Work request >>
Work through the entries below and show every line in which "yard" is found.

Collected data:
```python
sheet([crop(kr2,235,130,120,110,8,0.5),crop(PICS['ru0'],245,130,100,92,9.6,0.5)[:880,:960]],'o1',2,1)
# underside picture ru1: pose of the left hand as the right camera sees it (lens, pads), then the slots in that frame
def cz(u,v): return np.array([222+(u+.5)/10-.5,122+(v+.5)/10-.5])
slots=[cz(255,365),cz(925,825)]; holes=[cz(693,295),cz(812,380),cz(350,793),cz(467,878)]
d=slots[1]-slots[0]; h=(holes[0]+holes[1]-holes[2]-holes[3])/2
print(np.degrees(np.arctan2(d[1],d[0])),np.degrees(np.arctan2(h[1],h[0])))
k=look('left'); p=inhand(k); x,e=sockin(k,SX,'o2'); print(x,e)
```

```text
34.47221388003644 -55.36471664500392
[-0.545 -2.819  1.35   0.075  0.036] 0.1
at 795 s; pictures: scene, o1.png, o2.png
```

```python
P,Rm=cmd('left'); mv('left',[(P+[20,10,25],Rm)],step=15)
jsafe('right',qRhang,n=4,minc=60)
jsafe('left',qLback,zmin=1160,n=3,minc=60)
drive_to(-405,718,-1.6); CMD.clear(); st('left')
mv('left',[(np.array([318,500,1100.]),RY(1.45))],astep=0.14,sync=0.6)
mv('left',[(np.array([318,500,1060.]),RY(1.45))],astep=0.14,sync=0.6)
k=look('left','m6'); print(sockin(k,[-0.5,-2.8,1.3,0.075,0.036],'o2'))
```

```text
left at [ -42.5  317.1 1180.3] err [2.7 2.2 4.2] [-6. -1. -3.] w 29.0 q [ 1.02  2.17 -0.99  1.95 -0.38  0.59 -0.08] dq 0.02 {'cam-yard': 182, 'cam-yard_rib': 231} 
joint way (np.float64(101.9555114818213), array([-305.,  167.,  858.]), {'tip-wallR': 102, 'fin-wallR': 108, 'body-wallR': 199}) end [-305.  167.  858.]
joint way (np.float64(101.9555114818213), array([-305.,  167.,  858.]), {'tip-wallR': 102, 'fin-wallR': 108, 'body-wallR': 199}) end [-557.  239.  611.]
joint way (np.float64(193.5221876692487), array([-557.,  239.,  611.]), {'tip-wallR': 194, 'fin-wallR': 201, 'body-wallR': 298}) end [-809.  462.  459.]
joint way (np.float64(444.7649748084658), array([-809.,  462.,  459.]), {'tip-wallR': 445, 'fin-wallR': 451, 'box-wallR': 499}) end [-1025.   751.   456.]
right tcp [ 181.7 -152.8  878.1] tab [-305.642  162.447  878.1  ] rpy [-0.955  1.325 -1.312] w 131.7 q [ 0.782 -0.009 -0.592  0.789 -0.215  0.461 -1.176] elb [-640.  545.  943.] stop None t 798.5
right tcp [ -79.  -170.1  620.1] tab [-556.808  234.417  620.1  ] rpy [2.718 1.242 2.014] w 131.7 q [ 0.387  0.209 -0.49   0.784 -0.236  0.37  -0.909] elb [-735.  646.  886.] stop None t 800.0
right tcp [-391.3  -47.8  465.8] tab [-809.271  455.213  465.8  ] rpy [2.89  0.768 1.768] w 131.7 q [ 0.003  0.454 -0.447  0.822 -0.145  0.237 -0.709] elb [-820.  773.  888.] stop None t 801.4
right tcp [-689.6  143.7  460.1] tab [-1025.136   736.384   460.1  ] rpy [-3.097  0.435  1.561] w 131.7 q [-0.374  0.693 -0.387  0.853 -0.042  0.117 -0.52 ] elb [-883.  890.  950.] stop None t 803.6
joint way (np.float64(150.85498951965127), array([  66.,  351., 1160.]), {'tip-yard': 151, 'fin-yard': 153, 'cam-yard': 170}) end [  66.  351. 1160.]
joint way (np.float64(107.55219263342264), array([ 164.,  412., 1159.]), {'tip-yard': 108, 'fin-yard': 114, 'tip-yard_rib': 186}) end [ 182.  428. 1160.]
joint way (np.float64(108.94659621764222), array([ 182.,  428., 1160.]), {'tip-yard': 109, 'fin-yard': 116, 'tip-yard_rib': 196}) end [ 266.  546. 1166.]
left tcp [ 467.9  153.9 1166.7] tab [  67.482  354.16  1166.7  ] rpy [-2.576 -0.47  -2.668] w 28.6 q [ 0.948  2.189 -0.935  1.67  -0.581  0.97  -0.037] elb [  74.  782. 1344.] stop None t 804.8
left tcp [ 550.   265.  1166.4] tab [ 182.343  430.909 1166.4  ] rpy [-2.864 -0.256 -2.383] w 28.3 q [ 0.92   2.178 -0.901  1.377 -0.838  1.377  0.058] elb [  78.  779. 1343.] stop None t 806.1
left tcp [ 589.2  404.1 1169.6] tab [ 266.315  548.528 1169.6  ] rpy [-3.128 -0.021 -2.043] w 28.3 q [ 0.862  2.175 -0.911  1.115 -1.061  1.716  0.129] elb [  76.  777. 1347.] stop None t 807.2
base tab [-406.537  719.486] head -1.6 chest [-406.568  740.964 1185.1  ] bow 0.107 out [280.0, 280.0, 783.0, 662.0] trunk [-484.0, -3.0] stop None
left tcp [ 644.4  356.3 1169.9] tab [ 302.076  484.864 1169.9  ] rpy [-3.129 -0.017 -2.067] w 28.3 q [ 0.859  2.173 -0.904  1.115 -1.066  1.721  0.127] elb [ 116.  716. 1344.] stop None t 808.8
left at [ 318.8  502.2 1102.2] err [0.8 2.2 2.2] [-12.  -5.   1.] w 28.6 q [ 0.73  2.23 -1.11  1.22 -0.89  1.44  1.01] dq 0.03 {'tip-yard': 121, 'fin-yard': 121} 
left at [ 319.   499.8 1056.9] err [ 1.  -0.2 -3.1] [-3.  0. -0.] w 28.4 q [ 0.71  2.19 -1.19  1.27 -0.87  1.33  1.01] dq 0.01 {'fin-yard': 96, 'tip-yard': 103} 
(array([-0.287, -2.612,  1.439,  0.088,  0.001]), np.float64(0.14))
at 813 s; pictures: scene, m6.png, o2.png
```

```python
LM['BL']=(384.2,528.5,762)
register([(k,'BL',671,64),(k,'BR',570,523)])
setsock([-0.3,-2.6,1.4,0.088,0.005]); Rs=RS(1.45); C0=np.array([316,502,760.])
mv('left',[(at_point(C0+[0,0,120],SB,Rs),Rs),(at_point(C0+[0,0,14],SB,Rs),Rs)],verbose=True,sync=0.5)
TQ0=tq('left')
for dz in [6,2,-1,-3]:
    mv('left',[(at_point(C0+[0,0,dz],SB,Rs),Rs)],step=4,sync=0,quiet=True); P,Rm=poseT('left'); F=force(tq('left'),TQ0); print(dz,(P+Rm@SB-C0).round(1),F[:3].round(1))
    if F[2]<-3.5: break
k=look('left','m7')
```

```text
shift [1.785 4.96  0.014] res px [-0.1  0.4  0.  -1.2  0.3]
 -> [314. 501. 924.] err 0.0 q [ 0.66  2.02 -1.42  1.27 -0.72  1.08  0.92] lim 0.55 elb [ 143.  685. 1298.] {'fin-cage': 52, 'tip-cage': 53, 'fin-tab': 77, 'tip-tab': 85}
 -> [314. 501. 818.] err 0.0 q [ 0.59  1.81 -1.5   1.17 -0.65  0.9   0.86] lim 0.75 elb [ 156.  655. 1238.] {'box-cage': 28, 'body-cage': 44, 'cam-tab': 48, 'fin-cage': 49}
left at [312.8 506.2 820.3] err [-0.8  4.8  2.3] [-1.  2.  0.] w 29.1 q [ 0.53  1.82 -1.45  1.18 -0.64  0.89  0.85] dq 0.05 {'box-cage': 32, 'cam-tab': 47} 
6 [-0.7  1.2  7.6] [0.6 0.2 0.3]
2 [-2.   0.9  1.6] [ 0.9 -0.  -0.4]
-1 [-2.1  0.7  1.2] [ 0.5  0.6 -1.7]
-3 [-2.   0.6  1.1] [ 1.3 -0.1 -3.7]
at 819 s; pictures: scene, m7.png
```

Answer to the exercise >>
left at [ -42.5  317.1 1180.3] err [2.7 2.2 4.2] [-6. -1. -3.] w 29.0 q [ 1.02  2.17 -0.99  1.95 -0.38  0.59 -0.08] dq 0.02 {'cam-yard': 182, 'cam-yard_rib': 231} 
joint way (np.float64(150.85498951965127), array([  66.,  351., 1160.]), {'tip-yard': 151, 'fin-yard': 153, 'cam-yard': 170}) end [  66.  351. 1160.]
joint way (np.float64(107.55219263342264), array([ 164.,  412., 1159.]), {'tip-yard': 108, 'fin-yard': 114, 'tip-yard_rib': 186}) end [ 182.  428. 1160.]
joint way (np.float64(108.94659621764222), array([ 182.,  428., 1160.]), {'tip-yard': 109, 'fin-yard': 116, 'tip-yard_rib': 196}) end [ 266.  546. 1166.]
left at [ 318.8  502.2 1102.2] err [0.8 2.2 2.2] [-12.  -5.   1.] w 28.6 q [ 0.73  2.23 -1.11  1.22 -0.89  1.44  1.01] dq 0.03 {'tip-yard': 121, 'fin-yard': 121} 
left at [ 319.   499.8 1056.9] err [ 1.  -0.2 -3.1] [-3.  0. -0.] w 28.4 q [ 0.71  2.19 -1.19  1.27 -0.87  1.33  1.01] dq 0.01 {'fin-yard': 96, 'tip-yard': 103} 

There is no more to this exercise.